Los musulmanes recuerdan todavía al Profeta exponiendo a sus compañeros el plan de una batalla inminente.  Como uno de ellos le preguntara si ese plan era parte de la Revelación o si emanaba de su propio entendimiento, el Profeta respondió que era el fruto de su reflexión personal.  El otro expuso entonces sus ideas sobre el plan y acabó por convencer al Profeta para que lo cambiara.  Ojalá pudiéramos gozar hoy de ese clima de calurosa fraternidad que permitiría al más humilde de los hombres expresarse sin temor ante el más respetado, en un clima de tolerancia mutua que es la condición misma de la democracia para todos.

 

Los musulmanes recuerdan también al califa Umar, jefe espiritual y temporal de un Estado islámico inmenso que, vencido por la fatiga, se echaba a la sombra de una palmera.

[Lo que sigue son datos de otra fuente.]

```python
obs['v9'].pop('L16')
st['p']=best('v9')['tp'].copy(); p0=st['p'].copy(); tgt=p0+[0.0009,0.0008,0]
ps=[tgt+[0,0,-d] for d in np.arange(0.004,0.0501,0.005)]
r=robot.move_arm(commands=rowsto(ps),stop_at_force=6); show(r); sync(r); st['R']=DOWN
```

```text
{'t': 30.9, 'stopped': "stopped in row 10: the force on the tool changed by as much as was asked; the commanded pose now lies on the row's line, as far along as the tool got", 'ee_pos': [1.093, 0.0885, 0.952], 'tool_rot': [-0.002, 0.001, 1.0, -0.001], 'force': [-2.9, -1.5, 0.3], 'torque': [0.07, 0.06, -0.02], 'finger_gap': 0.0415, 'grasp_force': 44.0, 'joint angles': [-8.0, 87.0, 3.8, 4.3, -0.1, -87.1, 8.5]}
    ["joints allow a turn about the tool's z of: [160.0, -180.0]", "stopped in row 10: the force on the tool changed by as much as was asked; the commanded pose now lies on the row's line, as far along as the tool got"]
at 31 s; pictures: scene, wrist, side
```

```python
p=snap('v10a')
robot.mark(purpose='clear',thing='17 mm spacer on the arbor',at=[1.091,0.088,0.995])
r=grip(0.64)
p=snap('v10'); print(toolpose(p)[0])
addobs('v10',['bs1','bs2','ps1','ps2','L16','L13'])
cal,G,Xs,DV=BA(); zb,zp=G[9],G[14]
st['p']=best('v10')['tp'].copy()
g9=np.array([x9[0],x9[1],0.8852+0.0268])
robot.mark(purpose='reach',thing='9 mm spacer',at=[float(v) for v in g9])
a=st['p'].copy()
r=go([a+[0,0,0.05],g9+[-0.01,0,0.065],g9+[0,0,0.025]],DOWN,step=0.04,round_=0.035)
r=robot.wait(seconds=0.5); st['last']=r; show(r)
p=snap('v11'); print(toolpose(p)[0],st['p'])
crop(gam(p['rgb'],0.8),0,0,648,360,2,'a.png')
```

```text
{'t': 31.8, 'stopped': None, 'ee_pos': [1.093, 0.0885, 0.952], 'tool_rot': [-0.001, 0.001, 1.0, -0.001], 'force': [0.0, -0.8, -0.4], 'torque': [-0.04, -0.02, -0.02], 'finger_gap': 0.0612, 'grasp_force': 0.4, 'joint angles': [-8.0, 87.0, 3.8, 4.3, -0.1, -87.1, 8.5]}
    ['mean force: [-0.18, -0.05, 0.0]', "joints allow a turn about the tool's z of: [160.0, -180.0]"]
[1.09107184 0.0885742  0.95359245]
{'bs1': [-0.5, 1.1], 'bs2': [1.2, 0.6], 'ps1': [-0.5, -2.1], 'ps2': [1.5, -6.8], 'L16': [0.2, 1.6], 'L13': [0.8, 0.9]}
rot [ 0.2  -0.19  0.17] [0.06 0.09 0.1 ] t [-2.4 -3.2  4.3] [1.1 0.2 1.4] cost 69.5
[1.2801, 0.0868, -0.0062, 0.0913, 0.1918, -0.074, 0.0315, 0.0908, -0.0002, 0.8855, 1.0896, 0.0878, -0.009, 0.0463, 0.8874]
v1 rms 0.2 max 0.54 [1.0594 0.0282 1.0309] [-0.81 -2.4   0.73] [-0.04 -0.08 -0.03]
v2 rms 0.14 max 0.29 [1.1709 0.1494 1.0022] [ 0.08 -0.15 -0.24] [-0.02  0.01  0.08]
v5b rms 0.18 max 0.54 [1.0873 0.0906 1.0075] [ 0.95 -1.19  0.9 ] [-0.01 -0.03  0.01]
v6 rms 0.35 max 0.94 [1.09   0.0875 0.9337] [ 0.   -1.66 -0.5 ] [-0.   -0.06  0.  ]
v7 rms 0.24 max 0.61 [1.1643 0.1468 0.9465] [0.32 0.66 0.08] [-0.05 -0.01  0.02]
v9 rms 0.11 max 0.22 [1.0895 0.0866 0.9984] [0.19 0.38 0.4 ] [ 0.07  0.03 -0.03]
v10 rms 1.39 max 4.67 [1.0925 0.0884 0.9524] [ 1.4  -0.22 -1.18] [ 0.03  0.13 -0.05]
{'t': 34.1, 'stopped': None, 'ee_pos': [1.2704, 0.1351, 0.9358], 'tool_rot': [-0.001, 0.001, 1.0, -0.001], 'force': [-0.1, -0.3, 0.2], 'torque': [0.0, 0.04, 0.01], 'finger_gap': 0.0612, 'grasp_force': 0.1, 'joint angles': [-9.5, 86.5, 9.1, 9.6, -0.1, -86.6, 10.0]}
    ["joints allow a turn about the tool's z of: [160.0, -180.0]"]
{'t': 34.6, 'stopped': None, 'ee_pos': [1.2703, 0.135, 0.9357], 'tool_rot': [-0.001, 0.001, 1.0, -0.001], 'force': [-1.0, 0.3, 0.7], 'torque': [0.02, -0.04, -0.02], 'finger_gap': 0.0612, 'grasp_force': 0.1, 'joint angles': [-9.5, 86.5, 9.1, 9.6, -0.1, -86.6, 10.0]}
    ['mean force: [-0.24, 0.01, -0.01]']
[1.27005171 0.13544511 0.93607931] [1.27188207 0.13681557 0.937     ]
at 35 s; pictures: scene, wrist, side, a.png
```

Uno de sus súbditos, al verle, se paraba ante él y le dirigía estas palabras llenas de hondo afecto: "Has cumplido con tus tareas públicas, Umar, has servido a la justicia, y con el corazón lleno nuevamente de paz te has dormido".  Ojalá hoy reinara este mismo sentido de la igualdad en virtud del cual el gobernante sería un hombre entre los hombres, dedicado a conseguir el bien de sus semejantes de tal modo que cada uno se sentiría a su vez un poco responsable de él.

 

Estos valores de libertad, de responsabilidad y de solidaridad, iluminados y sublimados por la fe, son tan indispensables para el hombre contemporáneo como lo eran para los contemporáneos del Profeta.  Hoy como ayer y como mañana, le brindan un ideal de vida en que sus más humildes acciones cotidianas son penetradas por el soplo de sus más altas aspiraciones espirituales.